William Williams was the next witness. He said: “I reside in Prince George county; was born there; at fourteen years old went to Baltimore, for seven years, and then returned to Prince George; knows Mrs. Ruth Williams; knew Mr. Williams in his lifetime; Mr. Williams raised me until I was fourteen years old; am now forty-six; he died in 1805 or 1806; knew the boy Isaac from his infancy; he was nine or ten years old when Mr. Williams died; left him at the house of Mr. Williams when I went to Baltimore, and found him there when I returned; he ran away in 1815 or 1816; his mother and two brothers lived there at the same time; witness gave an account of the brother and mother of Isaac; this boy (Isaac) was always claimed by Mrs. Williams as her slave after the death of Mr. Williams; he had a mark on his forehead, occasioned by a burn; I recognised him as soon as I saw him; I understand he had an uncle named Nashe (Ignatius) Beck, who belonged to Joseph Beck, a brother of Mrs. Williams.” On a cross-examination the witness said that Mr. Williams; was his uncle and raised him; that he lived about four miles from Mr. Williams; was at his house twice or three times a week; “on my return from Baltimore, I saw Isaac at my store and at his mistress'; I spoke to Isaac yesterday; he said he did not know his master or mistress, mother or brother, or the state or county; that he did not know where he was born, nor where he came from.”
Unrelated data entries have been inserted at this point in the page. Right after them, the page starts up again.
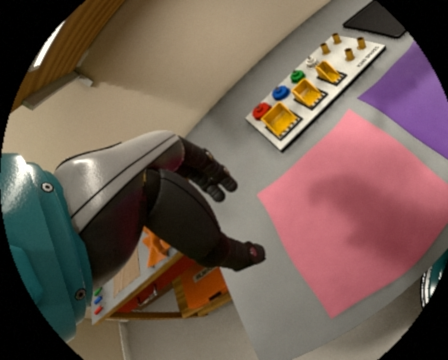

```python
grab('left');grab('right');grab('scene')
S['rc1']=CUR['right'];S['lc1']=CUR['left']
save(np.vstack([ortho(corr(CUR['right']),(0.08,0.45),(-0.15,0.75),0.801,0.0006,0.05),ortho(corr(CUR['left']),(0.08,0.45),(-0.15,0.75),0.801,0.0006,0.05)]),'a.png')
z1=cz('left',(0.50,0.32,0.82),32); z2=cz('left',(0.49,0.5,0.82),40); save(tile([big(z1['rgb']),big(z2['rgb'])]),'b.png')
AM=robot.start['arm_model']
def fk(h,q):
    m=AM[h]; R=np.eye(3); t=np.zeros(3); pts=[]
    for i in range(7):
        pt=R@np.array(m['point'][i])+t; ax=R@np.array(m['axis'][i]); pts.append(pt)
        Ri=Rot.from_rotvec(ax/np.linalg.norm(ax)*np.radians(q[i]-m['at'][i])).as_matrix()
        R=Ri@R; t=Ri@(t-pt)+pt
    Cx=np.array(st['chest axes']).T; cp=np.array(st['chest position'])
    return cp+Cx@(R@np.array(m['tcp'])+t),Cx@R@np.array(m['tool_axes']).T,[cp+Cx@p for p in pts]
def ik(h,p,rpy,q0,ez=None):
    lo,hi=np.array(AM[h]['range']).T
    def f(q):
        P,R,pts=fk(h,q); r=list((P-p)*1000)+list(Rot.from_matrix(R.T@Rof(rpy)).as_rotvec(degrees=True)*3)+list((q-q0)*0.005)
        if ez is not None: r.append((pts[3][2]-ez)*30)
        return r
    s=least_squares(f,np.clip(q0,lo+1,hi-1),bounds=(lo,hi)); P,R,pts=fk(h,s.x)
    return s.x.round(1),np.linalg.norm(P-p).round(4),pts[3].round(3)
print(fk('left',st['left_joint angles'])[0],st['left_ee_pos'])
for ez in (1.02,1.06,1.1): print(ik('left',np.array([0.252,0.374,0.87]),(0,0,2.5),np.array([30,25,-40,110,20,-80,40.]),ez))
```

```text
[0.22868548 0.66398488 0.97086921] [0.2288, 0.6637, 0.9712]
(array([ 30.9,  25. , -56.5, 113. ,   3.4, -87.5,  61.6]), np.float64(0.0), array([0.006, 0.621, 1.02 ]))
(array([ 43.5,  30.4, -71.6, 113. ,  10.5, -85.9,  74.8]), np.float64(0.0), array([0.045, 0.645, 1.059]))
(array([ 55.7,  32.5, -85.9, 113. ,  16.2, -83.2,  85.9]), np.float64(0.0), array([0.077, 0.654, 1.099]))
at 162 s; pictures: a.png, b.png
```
John Riddle was sworn. He said he resides in Prince George county, Maryland; is forty-nine years old; has known him (the respondent) ever since he knew himself; lives three-quarters of a mile from Mrs. Williams; intimate in her family; knew her people; knew the boy named “Isaac,” a yellow boy; “we were raised together; I was eight or ten years older than he; he was hired out; he was claimed by Mr. Williams in his lifetime as his slave, and by Mrs. Williams after his death; I always understood she took him as her part; I knew the mother of the boy; she was a slave to Mr. Williams; she bought her freedom, and now lives in Washington; the respondent is the same man; is not changed; saw his brother a few weeks ago at Mrs. Hall's, a daughter of Mrs. Williams; there is a strong resemblance between the brothers; I have no doubt that this is the man; he had a scar over one of his eyes; the witness points to the scar.” Cross-examined: “I saw him a month or two before he went away; it is twenty odd years ago; about the time the war was ended.”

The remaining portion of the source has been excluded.